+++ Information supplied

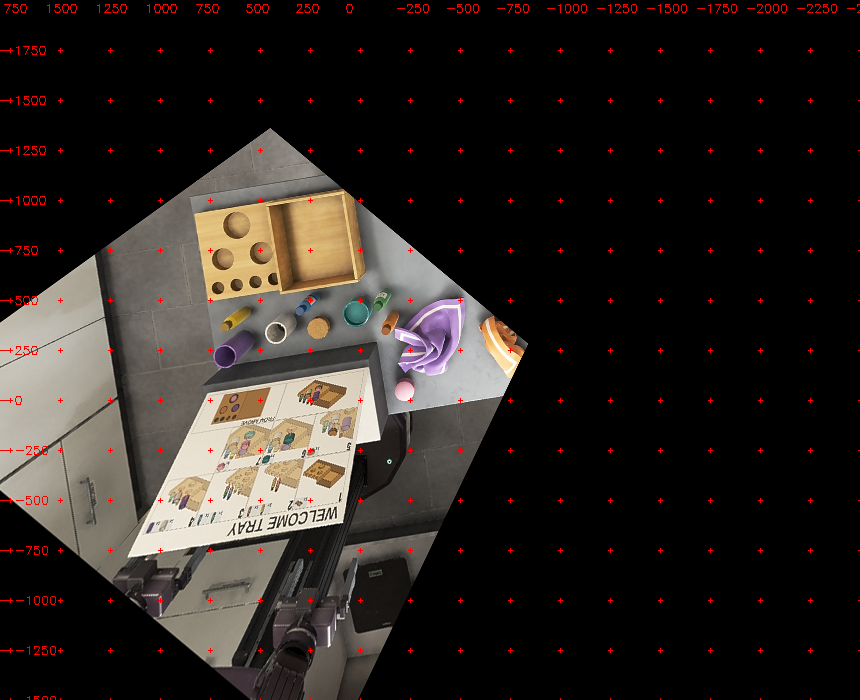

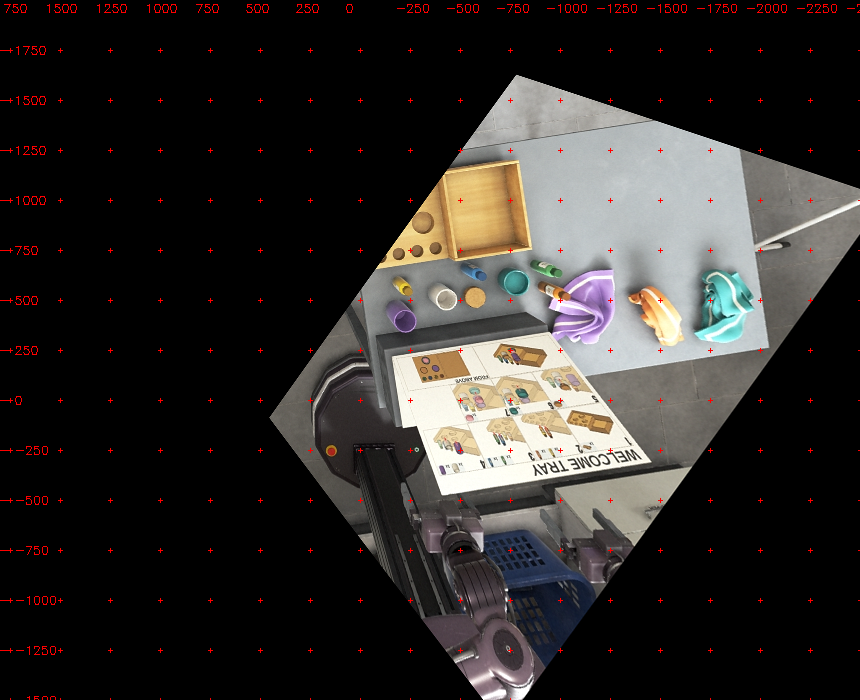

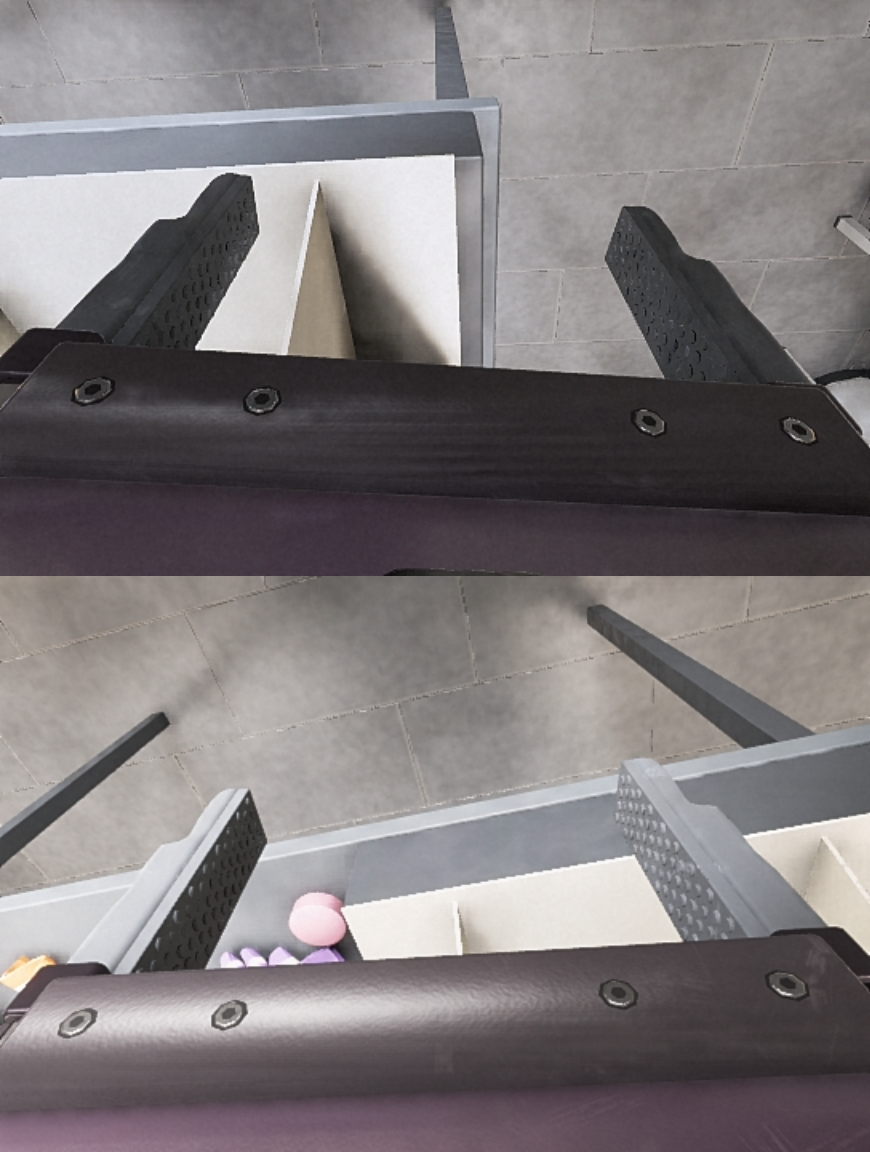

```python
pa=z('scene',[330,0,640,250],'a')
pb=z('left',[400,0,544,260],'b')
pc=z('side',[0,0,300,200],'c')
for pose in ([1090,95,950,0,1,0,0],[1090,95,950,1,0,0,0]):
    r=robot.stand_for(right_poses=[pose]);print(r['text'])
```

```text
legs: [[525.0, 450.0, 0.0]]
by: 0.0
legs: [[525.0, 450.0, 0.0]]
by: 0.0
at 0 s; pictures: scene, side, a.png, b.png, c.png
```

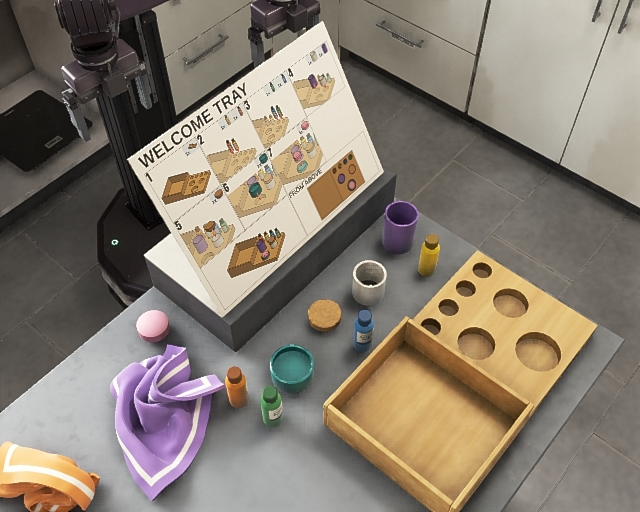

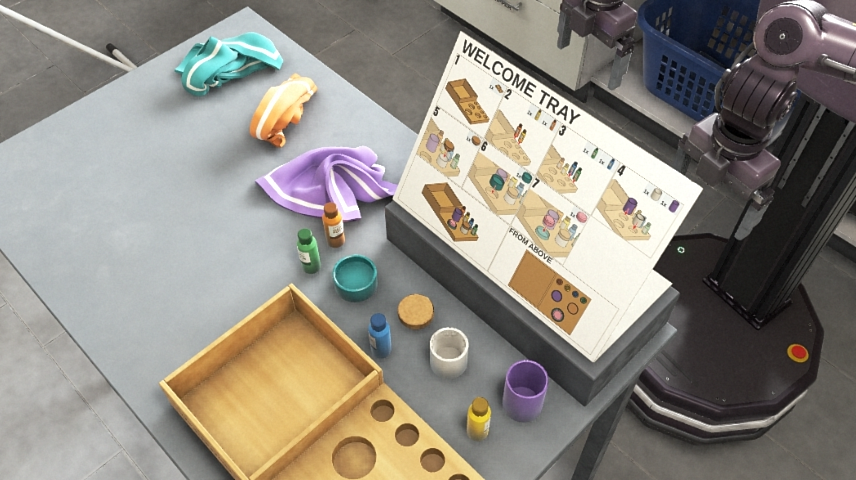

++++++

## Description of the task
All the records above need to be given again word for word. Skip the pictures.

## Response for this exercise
```python
pa=z('scene',[330,0,640,250],'a')
pb=z('left',[400,0,544,260],'b')
pc=z('side',[0,0,300,200],'c')
for pose in ([1090,95,950,0,1,0,0],[1090,95,950,1,0,0,0]):
    r=robot.stand_for(right_poses=[pose]);print(r['text'])
```

```text
legs: [[525.0, 450.0, 0.0]]
by: 0.0
legs: [[525.0, 450.0, 0.0]]
by: 0.0
at 0 s; pictures: scene, side, a.png, b.png, c.png
```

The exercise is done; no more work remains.